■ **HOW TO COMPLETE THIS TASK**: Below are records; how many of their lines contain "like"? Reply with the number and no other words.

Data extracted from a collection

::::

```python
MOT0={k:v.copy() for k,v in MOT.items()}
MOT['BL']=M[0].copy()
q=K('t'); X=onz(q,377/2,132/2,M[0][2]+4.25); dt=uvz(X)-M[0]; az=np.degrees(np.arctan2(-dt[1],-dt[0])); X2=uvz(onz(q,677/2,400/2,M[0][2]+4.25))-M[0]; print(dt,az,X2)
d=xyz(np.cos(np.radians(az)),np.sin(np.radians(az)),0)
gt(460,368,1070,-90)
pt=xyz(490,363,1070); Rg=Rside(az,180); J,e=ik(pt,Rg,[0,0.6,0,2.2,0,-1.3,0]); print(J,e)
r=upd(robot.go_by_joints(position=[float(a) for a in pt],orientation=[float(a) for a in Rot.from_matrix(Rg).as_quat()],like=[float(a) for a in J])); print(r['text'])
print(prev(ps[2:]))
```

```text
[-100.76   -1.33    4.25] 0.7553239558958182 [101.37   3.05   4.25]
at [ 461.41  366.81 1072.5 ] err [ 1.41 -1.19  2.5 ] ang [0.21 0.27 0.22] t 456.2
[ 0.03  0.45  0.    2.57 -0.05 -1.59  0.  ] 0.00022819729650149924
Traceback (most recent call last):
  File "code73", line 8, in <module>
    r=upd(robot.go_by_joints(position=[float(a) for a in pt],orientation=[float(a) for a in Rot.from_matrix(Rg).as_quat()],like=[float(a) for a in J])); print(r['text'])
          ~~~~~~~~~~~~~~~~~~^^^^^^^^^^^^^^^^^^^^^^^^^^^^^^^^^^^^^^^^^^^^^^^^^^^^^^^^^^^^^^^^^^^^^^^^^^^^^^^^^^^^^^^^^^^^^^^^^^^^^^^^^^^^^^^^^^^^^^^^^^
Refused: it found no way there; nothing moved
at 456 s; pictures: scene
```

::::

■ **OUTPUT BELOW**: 2